Submitted to: Electrophoresis
Publication Type: Peer Reviewed Journal
Publication Acceptance Date: 11/14/2002
Publication Date: 4/1/2003
Citation: Uthus, E.O. 2003. Simultaneous detection of S-adenosylmethionine and S-adenosylhomocysteine in mouse and rat tissues by capillary electrophoresis. Electrophoresis. 24:1221-1226.

Interpretive Summary: S-adenosylmethionine (SAM) is a naturally occurring compound in animal and plant tissues. Its main function is to supply a methyl group (a one carbon compound) to a variety of compounds during their metabolism. Once SAM gives up its methyl group it is converted to S-adenosylhomocysteine (SAH). This compound is important because it is further metabolized to homocysteine (a risk factor for cardiovascular disease). Determination of tissue SAM and SAH has usually been done by high pressure liquid chromatography. This manuscript describes a simple method that uses inherent electrical properties to separate and measure SAM and SAH. SAM and SAH in tissues are extracted with acid. The compounds are then separated in an aqueous buffer solution within a fine glass capillary to which an electrical current has been applied. The method is very sensitive and highly reproducible.
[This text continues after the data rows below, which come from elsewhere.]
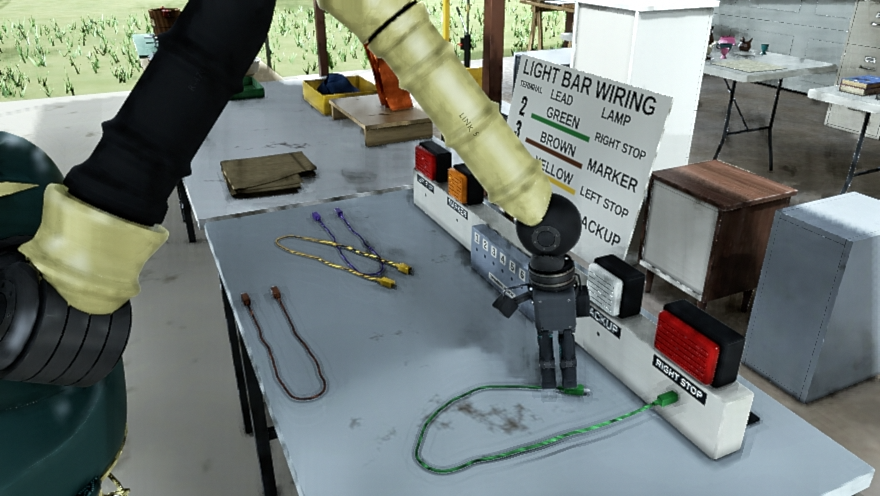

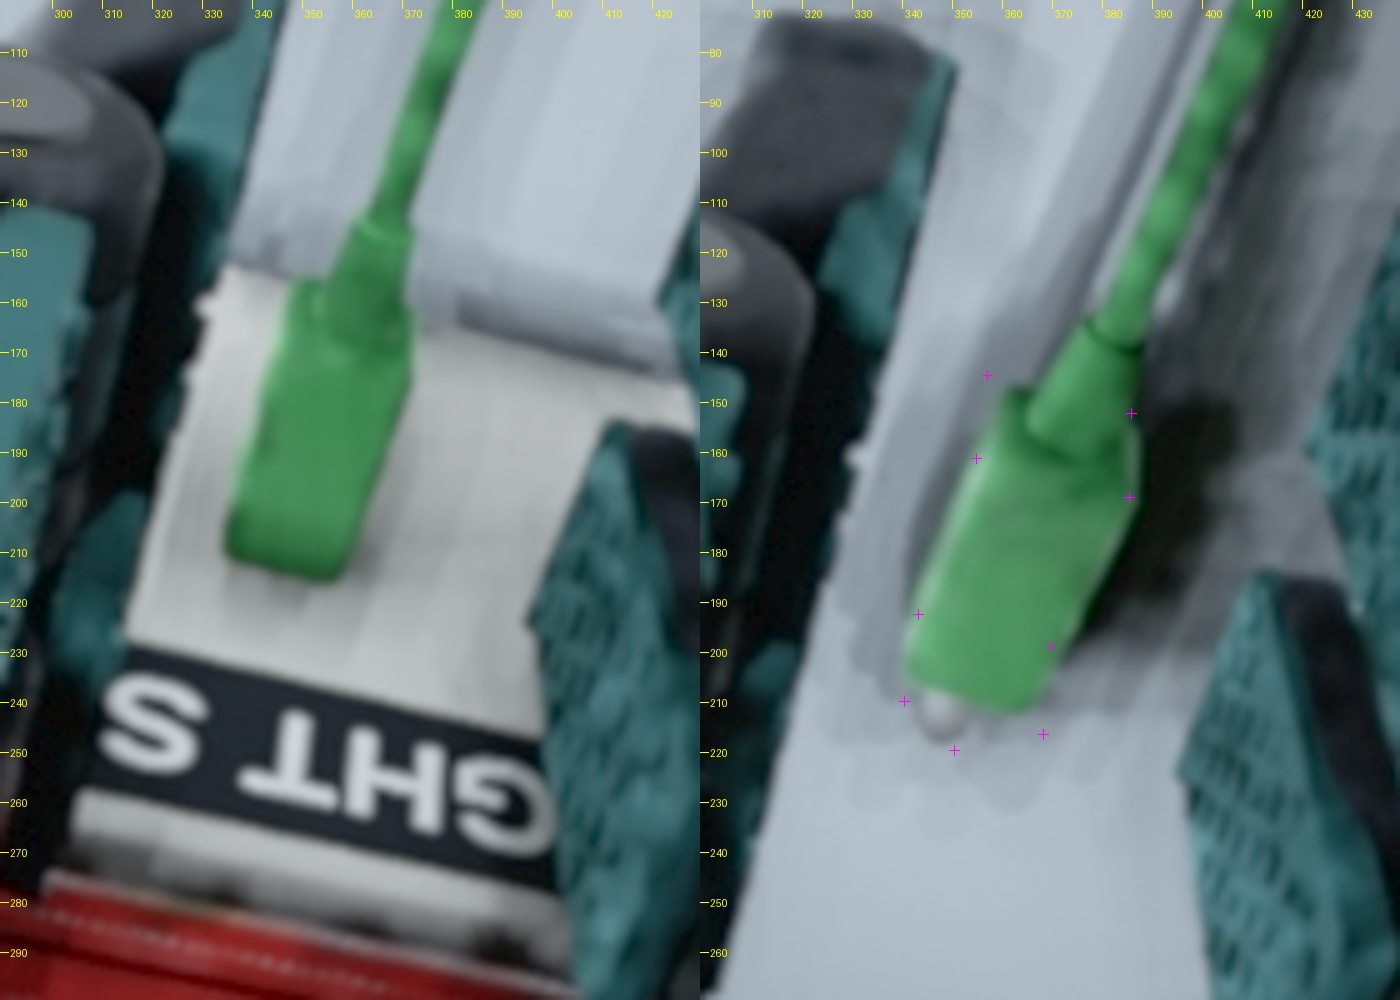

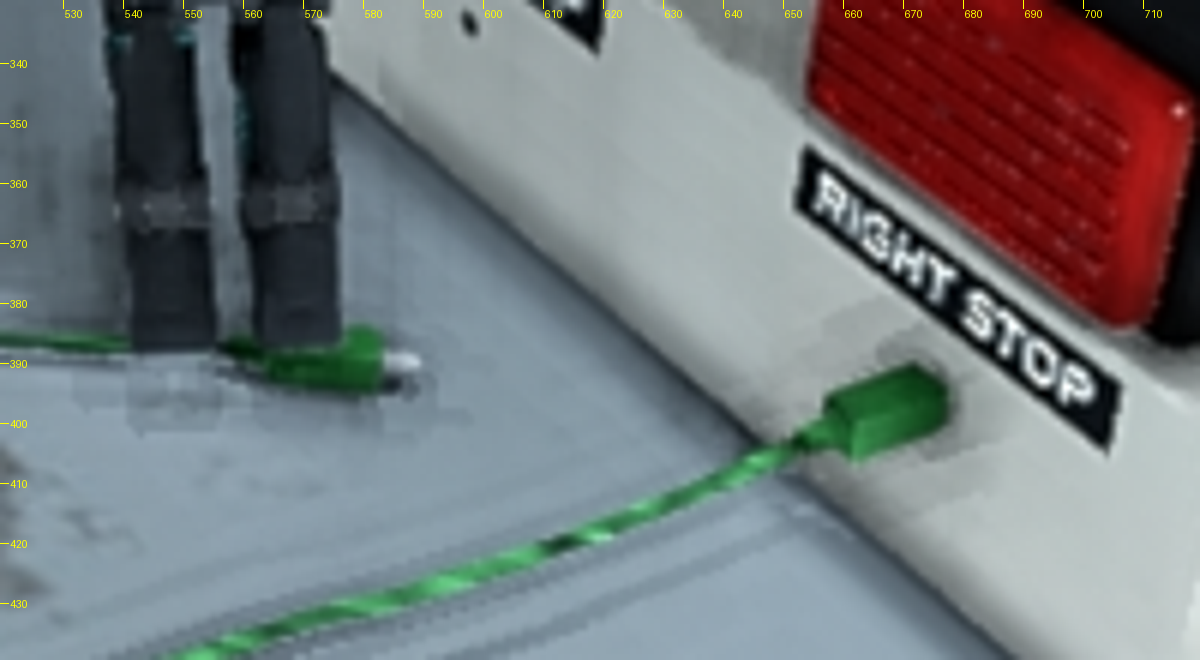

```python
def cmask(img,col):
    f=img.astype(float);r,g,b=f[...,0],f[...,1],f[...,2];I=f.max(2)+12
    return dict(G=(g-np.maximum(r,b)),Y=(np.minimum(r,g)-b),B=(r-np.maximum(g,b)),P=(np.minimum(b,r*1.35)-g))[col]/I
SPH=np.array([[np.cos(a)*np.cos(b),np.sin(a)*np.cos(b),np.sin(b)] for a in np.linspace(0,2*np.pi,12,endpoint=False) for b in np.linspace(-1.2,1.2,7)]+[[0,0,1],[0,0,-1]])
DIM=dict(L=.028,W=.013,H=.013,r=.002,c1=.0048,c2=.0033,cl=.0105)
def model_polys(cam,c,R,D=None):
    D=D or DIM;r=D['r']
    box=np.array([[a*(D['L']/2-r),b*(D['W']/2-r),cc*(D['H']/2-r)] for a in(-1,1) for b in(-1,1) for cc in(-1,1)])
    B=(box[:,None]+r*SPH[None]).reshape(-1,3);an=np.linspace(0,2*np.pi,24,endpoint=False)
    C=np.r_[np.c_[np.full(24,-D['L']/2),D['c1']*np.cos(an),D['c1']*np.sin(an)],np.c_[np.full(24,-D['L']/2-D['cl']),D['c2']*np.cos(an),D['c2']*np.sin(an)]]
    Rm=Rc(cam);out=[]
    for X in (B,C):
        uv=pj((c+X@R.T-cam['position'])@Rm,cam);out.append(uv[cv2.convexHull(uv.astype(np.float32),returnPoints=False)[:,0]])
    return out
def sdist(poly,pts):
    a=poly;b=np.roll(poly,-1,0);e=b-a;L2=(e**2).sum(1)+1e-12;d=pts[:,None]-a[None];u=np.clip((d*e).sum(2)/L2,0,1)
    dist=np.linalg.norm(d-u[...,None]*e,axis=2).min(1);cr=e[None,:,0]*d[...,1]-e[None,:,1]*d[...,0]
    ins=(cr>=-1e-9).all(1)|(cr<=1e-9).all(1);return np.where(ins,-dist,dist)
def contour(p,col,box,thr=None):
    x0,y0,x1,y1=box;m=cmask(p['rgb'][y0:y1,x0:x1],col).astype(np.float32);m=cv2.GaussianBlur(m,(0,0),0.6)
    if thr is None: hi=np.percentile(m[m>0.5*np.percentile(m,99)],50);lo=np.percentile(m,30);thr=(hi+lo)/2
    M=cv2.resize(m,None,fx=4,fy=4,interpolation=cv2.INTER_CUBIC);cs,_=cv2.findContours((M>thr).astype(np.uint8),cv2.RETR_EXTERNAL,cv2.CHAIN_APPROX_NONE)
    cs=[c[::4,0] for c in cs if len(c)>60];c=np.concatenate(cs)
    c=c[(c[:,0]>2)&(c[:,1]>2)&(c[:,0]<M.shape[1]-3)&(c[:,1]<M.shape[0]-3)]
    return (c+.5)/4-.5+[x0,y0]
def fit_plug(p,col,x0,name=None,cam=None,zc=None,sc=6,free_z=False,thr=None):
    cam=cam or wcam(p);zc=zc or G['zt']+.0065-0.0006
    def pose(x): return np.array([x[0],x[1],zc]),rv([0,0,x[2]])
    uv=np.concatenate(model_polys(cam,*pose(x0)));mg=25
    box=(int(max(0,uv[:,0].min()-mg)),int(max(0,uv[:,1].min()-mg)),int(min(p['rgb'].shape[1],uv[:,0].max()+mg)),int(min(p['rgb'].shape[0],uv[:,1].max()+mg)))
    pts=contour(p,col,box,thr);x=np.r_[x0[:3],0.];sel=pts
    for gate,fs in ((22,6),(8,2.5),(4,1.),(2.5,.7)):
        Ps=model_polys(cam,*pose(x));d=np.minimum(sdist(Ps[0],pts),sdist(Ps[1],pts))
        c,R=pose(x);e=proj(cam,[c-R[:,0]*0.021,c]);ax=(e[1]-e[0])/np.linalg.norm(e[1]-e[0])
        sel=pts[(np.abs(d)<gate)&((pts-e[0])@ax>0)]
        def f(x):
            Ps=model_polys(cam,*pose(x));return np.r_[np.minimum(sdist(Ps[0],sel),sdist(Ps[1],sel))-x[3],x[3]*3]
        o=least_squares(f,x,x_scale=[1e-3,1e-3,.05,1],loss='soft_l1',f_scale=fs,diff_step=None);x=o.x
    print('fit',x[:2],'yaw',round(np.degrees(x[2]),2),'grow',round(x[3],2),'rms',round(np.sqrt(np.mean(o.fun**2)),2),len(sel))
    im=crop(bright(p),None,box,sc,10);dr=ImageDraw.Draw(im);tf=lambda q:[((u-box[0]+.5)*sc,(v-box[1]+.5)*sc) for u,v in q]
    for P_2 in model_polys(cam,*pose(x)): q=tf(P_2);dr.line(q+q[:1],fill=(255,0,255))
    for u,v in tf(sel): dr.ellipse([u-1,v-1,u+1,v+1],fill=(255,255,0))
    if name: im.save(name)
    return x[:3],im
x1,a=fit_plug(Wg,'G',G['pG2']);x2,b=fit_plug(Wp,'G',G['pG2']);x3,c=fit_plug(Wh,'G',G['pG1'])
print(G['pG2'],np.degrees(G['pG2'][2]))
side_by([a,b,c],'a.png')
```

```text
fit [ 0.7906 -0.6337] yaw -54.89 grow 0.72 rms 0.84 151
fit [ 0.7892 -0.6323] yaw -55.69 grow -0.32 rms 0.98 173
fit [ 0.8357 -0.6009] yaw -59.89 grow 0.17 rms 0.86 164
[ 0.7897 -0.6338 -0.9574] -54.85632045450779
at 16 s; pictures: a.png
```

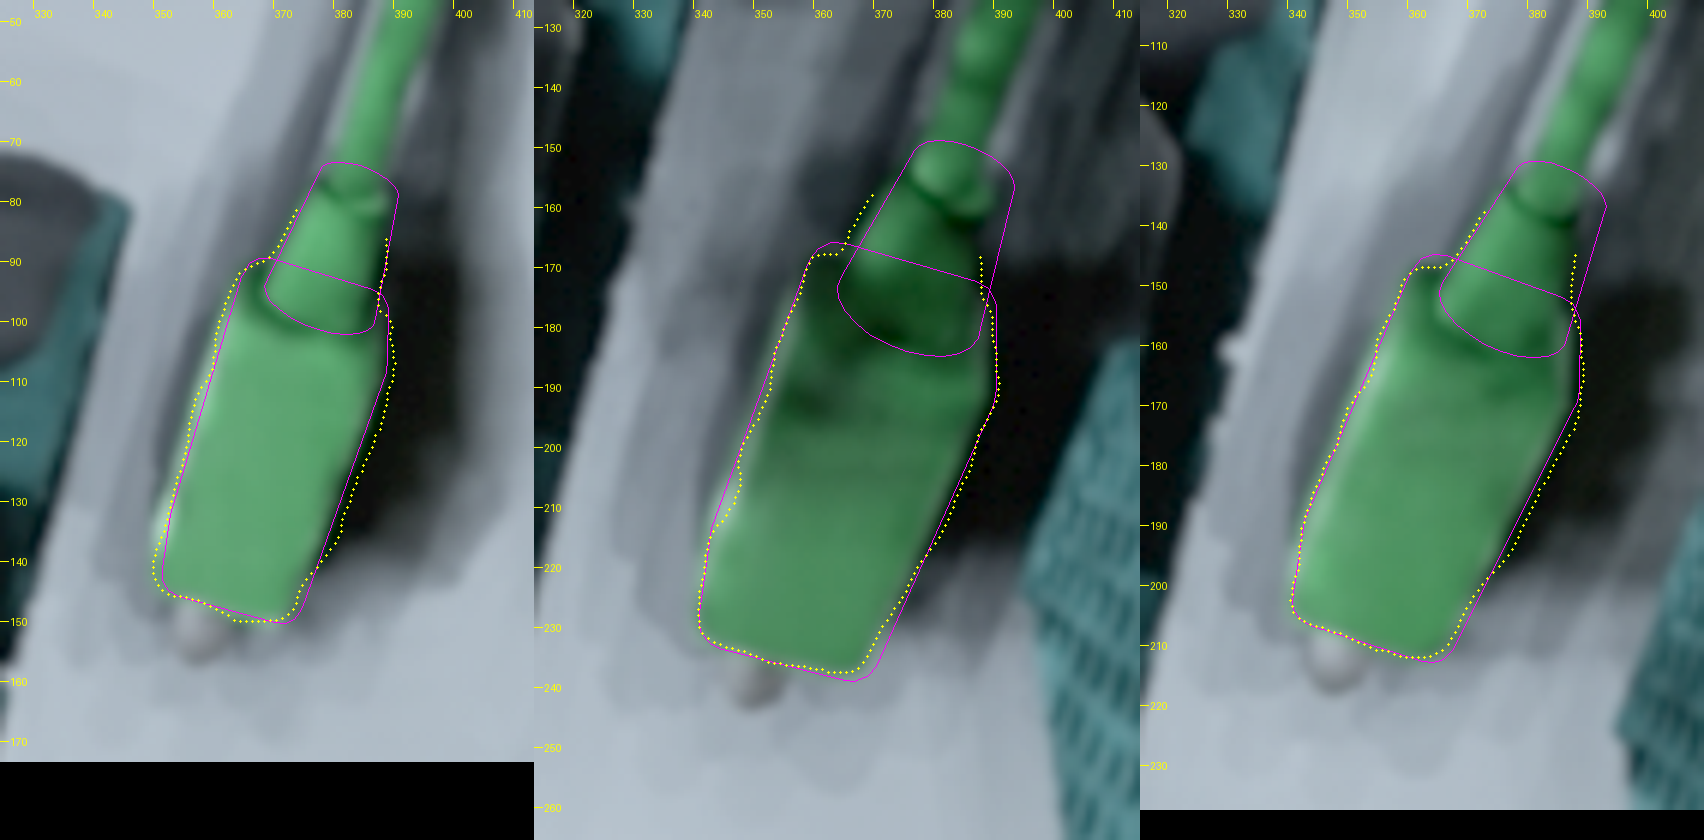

Knowing tissue concentrations of SAM and SAH is important for areas of research including work with cancer and cardiovascular disease.

Technical Abstract: A capillary electrophoresis method for the determination of S-adenosylmethionine (SAM) and S-adenosylhomocysteine (SAH) in rat liver and kidney and mouse liver is described. The method can also be used to determine SAM in whole blood. The method provides rapid (approximately 16 min sample to sample) resolution of both compounds in perchloric extracts of tissues. Separation was performed by using an uncoated 50 um i.d. capillary 60 cm total length, 50 cm to detector window. Samples were separated at 22.5 kV and the separation running buffer was 180mM glycine pH 1.8. The method compares favorably to HPLC methods (r2 = 0.994 for SAM, r2 = 0.998 for SAH) and has a mass detection limit of about 10 fmol for both SAM and SAH at a signal-to-noise ratio of 3. The method is linear over ranges of 1-100 nmol SAM/mL and 1-250 nmol SAH/mL. This method can be used to determine tissue concentrations of SAM and SAH, two metabolites than can provide insight into many biological processes.